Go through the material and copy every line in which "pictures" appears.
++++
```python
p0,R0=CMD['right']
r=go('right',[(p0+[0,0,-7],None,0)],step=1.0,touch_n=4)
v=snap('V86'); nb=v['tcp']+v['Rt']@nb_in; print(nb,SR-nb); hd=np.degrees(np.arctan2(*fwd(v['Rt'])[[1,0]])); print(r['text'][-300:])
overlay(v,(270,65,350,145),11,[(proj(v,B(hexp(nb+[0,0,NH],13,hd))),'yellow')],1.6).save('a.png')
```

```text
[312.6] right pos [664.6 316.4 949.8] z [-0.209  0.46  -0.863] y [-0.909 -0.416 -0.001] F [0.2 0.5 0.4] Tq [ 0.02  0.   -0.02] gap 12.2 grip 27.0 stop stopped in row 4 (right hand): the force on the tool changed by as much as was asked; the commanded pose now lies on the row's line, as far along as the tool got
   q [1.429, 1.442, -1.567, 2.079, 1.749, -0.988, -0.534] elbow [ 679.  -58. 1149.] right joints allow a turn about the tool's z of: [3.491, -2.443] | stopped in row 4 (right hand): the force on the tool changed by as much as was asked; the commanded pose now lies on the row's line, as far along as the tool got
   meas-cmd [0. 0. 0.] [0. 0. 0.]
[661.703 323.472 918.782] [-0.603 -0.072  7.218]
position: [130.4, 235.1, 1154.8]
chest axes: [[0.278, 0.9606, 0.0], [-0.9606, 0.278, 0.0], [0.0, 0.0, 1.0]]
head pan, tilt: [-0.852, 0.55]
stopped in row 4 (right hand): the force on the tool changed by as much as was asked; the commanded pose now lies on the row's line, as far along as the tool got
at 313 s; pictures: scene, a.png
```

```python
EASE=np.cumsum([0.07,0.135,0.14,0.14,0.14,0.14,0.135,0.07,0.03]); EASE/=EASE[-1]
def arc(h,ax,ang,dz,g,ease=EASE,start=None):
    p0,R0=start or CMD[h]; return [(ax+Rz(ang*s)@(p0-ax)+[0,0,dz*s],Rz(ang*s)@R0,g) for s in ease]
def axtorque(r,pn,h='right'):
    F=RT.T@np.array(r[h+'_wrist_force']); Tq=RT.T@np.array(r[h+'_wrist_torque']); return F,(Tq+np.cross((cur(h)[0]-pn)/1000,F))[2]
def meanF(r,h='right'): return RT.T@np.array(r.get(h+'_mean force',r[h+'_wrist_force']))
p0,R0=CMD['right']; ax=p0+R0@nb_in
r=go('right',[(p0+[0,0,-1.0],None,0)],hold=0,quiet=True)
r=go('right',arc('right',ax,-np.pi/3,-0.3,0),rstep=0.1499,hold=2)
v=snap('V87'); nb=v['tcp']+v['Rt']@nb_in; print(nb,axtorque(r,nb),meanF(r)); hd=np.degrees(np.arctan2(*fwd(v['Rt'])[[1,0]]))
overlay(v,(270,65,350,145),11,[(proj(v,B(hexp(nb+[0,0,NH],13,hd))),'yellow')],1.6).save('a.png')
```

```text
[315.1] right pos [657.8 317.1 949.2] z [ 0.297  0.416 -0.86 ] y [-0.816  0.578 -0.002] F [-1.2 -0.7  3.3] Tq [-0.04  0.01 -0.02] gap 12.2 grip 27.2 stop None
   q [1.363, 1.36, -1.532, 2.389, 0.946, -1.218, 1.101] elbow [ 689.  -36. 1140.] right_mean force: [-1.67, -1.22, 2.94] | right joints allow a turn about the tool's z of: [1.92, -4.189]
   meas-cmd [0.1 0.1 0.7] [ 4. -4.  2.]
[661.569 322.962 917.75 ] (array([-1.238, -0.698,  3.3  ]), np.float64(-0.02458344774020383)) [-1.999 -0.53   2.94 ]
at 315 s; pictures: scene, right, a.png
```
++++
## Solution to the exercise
at 313 s; pictures: scene, a.png
at 315 s; pictures: scene, right, a.png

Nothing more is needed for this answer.